A researcher with the University of Kentucky's Sanders-Brown Center on Aging is part of a team who worked to identify genetic variants more accurately in genomic regions known to be involved in disease. In the fields of molecular biology and genetics, a genome is all genetic information for an organism. The basis of the study was that the repetitive nature and complexity of some medically relevant genes pose a challenge to accurately analyze in a clinical setting. The study was recently published in Nature Biotechnology.
"There are many medically relevant genes that are still difficult to accurately resolve for disease diagnosis," Mark Ebbert, Ph.D., assistant professor in the UK College of Medicine. "This new benchmark can help clinical labs and physicians ensure they are identifying genetic variants in these challenging regions."

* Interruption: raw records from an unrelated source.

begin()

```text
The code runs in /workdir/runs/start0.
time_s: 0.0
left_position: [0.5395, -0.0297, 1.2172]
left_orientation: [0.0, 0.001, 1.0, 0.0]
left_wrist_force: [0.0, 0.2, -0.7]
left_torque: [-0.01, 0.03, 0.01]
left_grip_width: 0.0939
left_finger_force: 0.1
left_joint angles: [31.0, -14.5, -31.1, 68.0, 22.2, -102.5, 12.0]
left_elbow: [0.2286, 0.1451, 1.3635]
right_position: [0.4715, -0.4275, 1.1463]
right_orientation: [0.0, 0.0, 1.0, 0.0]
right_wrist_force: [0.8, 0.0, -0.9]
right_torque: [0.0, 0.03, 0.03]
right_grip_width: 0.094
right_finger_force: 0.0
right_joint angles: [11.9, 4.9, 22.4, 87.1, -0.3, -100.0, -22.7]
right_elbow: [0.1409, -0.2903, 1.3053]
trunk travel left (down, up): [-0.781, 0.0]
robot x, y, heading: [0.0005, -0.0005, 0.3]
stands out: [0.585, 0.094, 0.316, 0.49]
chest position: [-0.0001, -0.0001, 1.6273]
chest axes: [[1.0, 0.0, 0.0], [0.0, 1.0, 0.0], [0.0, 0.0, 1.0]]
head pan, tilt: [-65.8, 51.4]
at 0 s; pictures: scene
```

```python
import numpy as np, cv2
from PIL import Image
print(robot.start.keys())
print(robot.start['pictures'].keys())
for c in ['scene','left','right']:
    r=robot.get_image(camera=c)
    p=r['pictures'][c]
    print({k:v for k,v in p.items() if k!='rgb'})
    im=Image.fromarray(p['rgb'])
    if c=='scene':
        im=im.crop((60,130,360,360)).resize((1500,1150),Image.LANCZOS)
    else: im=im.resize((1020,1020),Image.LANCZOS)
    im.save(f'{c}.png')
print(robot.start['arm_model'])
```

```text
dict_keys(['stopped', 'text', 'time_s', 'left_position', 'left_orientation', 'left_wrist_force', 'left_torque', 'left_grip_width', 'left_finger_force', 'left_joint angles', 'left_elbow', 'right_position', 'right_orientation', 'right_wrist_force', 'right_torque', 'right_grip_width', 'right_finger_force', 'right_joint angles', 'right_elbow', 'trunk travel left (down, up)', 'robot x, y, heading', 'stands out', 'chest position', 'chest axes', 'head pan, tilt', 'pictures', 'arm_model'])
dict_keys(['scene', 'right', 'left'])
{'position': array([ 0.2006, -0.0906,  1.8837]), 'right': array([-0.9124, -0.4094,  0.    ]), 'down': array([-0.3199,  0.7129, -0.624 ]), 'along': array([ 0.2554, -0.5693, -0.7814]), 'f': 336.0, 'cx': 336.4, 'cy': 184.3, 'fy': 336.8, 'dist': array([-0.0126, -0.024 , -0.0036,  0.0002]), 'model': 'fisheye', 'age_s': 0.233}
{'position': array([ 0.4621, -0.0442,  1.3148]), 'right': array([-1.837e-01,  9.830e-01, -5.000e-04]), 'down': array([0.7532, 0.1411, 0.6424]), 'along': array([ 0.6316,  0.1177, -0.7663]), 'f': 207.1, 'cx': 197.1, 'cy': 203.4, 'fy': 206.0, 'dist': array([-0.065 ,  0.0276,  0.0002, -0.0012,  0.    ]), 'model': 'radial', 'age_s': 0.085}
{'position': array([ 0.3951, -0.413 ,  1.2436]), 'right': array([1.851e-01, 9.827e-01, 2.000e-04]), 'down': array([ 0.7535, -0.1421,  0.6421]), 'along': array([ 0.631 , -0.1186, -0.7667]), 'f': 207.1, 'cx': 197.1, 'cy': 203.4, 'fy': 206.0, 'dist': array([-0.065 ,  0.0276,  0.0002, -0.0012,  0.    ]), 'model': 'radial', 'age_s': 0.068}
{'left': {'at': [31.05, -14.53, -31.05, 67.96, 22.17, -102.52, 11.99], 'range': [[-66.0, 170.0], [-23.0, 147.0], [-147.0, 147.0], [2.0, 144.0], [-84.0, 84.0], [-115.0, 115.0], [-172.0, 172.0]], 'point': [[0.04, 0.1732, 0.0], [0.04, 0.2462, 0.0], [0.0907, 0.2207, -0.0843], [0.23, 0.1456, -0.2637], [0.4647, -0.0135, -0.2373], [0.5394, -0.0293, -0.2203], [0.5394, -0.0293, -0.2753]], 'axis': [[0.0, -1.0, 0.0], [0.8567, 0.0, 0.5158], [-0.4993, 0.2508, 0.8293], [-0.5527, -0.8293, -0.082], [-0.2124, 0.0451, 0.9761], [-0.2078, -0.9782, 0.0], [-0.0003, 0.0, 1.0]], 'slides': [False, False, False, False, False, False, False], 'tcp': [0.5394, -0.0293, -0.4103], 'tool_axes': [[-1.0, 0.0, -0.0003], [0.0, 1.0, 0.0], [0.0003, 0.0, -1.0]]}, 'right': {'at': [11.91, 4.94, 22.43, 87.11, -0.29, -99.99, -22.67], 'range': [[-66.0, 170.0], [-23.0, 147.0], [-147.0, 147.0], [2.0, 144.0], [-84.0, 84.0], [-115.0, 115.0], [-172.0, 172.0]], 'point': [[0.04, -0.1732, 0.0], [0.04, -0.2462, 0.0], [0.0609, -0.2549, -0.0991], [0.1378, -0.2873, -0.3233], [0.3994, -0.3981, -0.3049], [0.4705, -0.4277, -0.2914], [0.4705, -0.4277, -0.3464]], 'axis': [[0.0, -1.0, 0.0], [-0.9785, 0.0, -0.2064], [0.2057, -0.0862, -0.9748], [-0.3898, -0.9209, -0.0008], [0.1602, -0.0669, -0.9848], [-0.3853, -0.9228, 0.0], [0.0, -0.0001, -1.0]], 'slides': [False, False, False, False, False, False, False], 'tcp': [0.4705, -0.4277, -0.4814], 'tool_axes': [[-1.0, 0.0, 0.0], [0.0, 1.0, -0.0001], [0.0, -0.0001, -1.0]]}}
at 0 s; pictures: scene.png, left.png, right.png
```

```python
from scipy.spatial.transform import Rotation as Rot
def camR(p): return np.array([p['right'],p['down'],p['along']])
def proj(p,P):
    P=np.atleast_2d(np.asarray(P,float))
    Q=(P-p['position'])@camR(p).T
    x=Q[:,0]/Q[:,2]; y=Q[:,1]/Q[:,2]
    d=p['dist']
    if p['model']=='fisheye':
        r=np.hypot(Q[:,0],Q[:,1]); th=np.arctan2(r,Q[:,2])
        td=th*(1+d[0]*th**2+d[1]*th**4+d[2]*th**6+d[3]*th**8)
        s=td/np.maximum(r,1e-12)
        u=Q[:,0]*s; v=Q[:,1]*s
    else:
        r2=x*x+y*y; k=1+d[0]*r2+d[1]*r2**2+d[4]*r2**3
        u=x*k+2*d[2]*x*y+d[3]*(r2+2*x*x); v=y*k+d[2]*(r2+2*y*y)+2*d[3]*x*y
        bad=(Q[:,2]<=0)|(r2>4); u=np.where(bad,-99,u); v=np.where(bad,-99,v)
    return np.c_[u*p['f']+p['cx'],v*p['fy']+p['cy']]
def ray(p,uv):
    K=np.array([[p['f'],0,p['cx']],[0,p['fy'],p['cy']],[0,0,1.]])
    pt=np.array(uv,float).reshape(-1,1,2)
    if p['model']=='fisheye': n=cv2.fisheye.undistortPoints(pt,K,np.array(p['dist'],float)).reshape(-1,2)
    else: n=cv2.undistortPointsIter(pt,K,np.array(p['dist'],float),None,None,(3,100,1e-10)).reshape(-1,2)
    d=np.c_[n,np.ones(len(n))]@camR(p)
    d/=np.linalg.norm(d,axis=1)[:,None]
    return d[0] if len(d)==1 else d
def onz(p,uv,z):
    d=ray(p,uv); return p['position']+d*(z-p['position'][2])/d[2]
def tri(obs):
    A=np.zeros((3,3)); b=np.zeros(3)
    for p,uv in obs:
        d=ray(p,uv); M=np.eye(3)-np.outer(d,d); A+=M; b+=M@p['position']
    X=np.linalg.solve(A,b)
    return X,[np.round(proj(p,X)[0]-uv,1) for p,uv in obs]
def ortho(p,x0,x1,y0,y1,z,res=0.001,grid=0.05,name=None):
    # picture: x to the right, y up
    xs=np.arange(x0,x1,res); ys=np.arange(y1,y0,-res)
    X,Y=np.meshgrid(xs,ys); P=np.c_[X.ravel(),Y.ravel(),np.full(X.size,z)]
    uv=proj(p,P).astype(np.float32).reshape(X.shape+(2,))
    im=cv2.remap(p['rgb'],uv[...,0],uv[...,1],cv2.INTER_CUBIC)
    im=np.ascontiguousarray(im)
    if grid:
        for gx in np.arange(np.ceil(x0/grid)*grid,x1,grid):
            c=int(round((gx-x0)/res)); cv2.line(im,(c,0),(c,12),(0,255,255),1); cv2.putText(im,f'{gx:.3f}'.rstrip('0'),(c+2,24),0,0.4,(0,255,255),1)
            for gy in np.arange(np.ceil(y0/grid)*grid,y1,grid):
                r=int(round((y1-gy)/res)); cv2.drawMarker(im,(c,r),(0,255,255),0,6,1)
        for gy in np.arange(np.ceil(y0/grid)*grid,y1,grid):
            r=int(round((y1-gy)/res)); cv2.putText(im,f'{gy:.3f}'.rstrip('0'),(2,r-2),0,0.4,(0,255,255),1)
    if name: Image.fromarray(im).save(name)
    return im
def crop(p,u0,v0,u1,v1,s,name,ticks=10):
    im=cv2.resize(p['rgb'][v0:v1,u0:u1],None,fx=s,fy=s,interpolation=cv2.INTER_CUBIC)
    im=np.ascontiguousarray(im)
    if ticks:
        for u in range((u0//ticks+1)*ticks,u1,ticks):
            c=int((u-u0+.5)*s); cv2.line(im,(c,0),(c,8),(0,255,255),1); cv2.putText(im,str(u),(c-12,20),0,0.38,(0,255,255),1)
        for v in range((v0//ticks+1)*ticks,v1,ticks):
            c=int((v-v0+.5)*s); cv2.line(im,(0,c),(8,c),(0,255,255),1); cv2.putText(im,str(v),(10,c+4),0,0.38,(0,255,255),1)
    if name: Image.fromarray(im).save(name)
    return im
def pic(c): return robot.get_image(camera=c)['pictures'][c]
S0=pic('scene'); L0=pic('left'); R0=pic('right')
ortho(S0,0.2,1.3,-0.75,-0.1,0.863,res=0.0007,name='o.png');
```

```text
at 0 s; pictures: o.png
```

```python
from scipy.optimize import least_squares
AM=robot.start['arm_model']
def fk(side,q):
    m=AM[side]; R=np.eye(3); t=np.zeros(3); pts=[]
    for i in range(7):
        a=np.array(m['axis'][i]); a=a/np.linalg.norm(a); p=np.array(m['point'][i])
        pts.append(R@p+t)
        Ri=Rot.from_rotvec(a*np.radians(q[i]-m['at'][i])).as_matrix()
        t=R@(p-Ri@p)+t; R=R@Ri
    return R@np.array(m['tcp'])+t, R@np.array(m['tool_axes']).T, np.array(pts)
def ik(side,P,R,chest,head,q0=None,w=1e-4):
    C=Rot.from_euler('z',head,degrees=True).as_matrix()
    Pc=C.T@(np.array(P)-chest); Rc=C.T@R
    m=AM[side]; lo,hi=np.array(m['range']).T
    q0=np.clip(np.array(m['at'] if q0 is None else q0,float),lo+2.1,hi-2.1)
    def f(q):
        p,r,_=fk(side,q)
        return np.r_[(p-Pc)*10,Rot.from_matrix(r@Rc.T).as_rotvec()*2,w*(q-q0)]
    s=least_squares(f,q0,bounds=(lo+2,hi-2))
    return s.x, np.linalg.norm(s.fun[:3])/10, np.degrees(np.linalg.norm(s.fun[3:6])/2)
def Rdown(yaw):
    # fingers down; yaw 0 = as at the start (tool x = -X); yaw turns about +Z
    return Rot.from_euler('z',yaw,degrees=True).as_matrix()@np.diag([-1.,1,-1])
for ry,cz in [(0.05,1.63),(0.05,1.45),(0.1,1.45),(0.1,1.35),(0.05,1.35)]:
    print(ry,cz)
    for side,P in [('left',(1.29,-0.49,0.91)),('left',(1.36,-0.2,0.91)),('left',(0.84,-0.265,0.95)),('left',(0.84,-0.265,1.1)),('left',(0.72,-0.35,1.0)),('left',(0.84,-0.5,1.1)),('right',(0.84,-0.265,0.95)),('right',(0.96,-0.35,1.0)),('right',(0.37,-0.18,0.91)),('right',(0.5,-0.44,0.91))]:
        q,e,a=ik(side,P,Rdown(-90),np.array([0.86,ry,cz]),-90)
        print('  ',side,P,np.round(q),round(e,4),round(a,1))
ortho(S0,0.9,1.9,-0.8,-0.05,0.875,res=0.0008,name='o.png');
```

Ebbert says through their research they identified clear errors in the current human reference genome that is used to identify disease-relevant genetic variants, which prevents clinical labs and physicians from accurately identifying certain variants. They also developed a method to accurately identify variants in these medically relevant genes that increases their ability to identify disease-relevant genetic variants from 8% to 100% (for these genes).
The improvements to this system make it possible to more accurately identify these variants, perhaps providing a clear diagnosis and genetic explanation for some patients that otherwise could not be diagnosed.
"It will absolutely impact patient care and the public," said Ebbert. "Without clear diagnosis and genetic explanation, physicians may not know how to proceed with treatment, and patients are left with questions that cannot be answered. This study will help close that gap for more patients."
Research reported in this publication was supported by the National Institute of General Medical Sciences of the National Institutes of Health under Award Number R35GM138636. The content is solely the responsibility of the authors and does not necessarily represent the official views of the National Institutes of Health.